Blood clots in the lungs detected on computed tomography scans conducted for other purposes, known as incidental pulmonary emboli (IPE) are an increasing complication affecting cancer patients.
While these clots are relatively common, knowledge about prognosis, optimal management, and recurrence risk is scarce.
To better understand the natural course of blood clots and possible treatment outcomes among cancer patients, researchers collected data on 926 cancer patients with IPE from 11 observational studies and ongoing registries.
The primary aim of the study was to compare risk of clot reoccurrence, major bleeding, and death among cancer patients with IPE who had received anticoagulant treatment versus those who had not.
Following a complete review of the data, investigators noted that the risk of developing a subsequent clot was nearly doubled in cancer patients with IPE who did not receive continued anticoagulant treatment (12%), compared to those that had received treatment either with low-molecular-weight heparins (LMWH; 6.2%) or vitamin K antagonists (VKAs; 6.4%).
Major bleeding complications occurred more frequently in patients who received VKAs (13%) compared to those who received LMWH (3.9%).
Six-month mortality was higher in untreated patients (47%) than in patients treated with LMWH (37%) and VKAs (28%).
These findings suggest that anticoagulant therapy after IPE may reduce the risk of clot recurrence in cancer patients.

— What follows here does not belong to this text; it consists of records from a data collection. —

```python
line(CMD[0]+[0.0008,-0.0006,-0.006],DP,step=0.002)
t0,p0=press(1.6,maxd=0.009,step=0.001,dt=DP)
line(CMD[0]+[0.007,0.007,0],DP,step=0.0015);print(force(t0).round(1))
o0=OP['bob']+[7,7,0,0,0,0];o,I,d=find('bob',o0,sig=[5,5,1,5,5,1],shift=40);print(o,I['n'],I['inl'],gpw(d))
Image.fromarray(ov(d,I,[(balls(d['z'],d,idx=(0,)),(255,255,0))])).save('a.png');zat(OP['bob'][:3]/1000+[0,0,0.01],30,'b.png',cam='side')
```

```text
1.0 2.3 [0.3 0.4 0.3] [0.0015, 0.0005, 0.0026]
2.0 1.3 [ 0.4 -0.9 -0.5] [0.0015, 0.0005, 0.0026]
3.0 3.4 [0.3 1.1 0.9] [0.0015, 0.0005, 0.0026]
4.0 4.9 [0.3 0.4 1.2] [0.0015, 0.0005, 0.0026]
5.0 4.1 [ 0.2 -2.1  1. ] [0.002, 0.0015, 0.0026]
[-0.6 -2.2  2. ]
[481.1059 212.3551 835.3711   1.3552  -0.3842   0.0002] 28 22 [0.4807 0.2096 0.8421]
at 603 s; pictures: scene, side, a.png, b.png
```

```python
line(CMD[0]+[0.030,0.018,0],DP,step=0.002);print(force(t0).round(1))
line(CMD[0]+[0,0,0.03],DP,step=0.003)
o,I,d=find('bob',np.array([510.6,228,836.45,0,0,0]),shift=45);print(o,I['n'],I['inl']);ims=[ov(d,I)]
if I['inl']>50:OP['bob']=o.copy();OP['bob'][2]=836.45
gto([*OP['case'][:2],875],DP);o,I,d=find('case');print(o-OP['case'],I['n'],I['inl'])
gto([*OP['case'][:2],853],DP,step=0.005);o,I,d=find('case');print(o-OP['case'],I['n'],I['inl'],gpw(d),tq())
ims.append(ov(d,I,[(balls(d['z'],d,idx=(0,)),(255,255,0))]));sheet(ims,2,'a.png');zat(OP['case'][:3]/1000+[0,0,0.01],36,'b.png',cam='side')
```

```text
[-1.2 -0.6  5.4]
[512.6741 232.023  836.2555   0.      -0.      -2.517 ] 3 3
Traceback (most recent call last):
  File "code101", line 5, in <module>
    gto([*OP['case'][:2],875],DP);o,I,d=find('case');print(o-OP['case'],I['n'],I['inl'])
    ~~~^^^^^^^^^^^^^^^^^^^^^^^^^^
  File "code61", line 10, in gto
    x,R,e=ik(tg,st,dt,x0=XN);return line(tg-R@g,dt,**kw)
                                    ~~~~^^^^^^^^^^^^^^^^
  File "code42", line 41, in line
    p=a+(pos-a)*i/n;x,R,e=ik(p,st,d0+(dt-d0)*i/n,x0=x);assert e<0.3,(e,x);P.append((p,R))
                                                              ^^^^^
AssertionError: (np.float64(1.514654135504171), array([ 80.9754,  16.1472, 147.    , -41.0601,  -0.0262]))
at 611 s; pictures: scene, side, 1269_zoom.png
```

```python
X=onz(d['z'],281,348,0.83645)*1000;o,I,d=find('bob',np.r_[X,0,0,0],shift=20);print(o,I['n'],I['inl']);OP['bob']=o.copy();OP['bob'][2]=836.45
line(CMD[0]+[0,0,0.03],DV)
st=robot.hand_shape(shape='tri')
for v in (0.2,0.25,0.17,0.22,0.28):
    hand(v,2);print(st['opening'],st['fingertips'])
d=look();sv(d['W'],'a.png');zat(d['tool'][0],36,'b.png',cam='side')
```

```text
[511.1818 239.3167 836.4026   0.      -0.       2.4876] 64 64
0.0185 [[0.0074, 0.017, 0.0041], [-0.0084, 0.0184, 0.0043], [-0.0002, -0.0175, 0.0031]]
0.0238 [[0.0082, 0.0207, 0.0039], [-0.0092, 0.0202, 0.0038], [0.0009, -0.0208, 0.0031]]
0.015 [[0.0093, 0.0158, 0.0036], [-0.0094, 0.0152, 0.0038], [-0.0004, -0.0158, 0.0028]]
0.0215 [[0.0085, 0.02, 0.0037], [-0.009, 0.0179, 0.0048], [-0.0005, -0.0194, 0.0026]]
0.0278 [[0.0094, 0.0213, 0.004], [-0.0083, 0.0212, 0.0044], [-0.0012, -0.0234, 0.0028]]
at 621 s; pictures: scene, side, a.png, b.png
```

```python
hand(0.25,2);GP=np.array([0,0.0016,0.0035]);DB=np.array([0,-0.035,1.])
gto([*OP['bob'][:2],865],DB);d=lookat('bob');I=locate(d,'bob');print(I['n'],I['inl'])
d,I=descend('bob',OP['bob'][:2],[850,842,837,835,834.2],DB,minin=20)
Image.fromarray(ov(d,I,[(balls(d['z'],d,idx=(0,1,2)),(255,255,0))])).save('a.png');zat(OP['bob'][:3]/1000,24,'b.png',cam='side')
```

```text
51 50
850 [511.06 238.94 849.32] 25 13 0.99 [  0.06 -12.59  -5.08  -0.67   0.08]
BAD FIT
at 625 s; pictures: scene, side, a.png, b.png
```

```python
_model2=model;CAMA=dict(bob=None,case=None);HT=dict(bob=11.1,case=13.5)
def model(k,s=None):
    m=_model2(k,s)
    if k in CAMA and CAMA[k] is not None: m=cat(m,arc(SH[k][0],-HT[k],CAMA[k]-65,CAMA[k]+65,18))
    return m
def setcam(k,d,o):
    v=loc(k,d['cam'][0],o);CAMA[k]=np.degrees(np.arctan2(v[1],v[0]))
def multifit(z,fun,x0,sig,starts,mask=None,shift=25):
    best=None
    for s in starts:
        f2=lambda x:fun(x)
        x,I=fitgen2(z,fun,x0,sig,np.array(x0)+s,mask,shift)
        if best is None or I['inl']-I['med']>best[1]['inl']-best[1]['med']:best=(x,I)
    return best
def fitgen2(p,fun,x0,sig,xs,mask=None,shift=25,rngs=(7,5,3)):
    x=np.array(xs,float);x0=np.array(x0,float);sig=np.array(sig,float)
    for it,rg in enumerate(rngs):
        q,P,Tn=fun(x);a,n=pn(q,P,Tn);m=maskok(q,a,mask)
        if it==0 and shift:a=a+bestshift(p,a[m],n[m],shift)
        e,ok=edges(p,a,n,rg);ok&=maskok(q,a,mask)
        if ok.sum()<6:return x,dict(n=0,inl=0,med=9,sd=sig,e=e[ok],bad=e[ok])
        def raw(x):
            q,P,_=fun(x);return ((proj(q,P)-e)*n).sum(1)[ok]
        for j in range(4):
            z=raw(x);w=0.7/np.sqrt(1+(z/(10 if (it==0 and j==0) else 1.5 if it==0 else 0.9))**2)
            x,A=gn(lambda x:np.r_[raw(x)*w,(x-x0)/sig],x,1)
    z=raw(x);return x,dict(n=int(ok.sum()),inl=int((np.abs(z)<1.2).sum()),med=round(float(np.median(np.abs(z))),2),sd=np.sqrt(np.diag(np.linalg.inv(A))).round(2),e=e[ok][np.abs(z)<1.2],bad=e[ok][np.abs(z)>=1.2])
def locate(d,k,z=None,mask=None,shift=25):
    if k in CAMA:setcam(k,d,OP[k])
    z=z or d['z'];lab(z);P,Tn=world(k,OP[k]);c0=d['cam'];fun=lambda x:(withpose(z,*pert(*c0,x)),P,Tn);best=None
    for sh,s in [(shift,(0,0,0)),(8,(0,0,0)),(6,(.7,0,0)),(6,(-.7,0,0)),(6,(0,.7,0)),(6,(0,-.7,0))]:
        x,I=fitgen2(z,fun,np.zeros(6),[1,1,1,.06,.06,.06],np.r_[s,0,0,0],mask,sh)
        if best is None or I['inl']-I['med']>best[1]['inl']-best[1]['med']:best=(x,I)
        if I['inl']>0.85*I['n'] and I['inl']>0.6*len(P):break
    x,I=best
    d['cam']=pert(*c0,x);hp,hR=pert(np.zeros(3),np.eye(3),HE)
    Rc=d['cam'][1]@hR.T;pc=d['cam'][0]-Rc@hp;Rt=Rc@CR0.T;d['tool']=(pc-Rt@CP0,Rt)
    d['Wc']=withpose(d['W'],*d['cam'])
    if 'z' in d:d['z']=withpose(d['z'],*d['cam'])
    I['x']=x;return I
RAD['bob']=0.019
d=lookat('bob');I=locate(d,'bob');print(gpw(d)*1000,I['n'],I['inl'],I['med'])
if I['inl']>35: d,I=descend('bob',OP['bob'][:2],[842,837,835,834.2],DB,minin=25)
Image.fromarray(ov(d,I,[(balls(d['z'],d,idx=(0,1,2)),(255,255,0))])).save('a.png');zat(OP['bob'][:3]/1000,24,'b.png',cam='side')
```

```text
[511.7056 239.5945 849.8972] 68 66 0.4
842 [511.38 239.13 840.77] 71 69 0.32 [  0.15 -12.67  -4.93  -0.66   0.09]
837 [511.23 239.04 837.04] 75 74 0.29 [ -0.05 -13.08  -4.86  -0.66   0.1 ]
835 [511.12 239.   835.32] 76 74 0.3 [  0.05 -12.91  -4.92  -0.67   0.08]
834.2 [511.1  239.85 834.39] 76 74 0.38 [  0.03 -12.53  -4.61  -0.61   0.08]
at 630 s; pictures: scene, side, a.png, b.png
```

“While we previously had no evidentiary basis for anticoagulating cancer patients with incidental pulmonary embolism, this study provides a strong argument for always treating this population to prevent recurrence,” said lead study author Tom van der Hulle, MD, of Leiden University Medical Center in the Netherlands.
“Ideally, our findings should be confirmed in a randomised clinical trial. However, given our current and previous results, we believe that it would be ethically challenging and perhaps unfeasible to design a trial allocating patients with cancer-associated IPE to placebo.”